Edition Française: Alix Reboul-Salze, attachée au bureau de l’Unicef au Yémen, explique à Global Geneva que la crise humanitaire yéménite résulte d’une convergence tragique de plusieurs menaces pour le pays depuis l’intensification du conflit il y a presque sept ans : un conflit violent qui dure, une crise économique profonde, des infrastructures et des services délabrés dans tous les domaines – santé, nutrition, eau et assainissement, protection et éducation, une réponse de l’ONU sous-financée, sans oublier la pandémie de COVID-19.

« Ces facteurs s’ajoutent à des éléments qui de longue date ont fait du Yémen l’un des pays les plus invivables pour les enfants et les mères : de la nourriture de mauvaise qualité et en quantités insuffisantes ; des taux élevés de maladies transmissibles, des niveaux élevés de malnutrition, un accès limité aux services de santé, de mauvaises conditions d’assainissement et d’hygiène et l’incapacité de nombreux enfants à accéder à des soins de santé primaire, y compris à des vaccins essentiels tels que ceux contre la polio ou la rougeole », ajoute la représentante de l’UNICEF.

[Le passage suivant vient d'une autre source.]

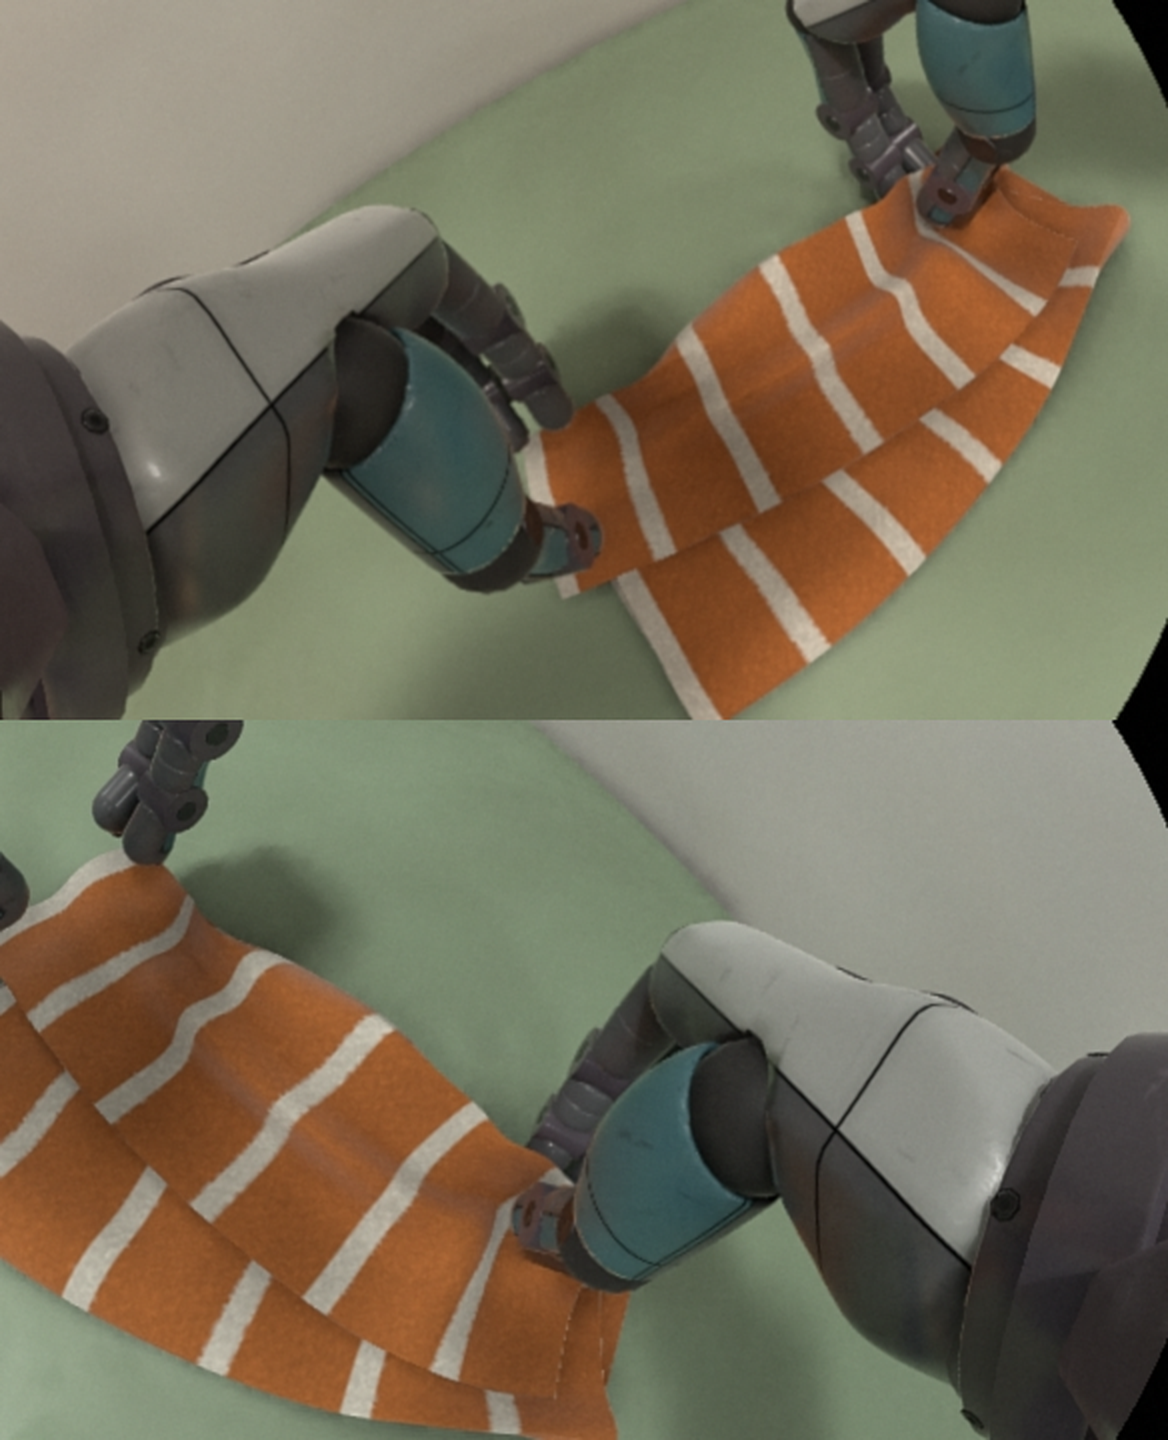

« Les enfants au Yémen luttent pour survivre à l’une des pires crises humanitaires au monde. Après bientôt sept ans de conflit, près de quatre enfants sur cinq – 12,3 millions – ont désespérément besoin d’aide. Des dizaines de milliers d’enfants sont morts à cause du conflit, de malnutrition, ou de maladies évitables. Quatre millions de Yéménites, dont 1,7 million d’enfants, ont été forcés de quitter leur maison et vivent dans des camps ou des implantations sauvages dans d’autres endroits du Yémen », souligne-t-elle.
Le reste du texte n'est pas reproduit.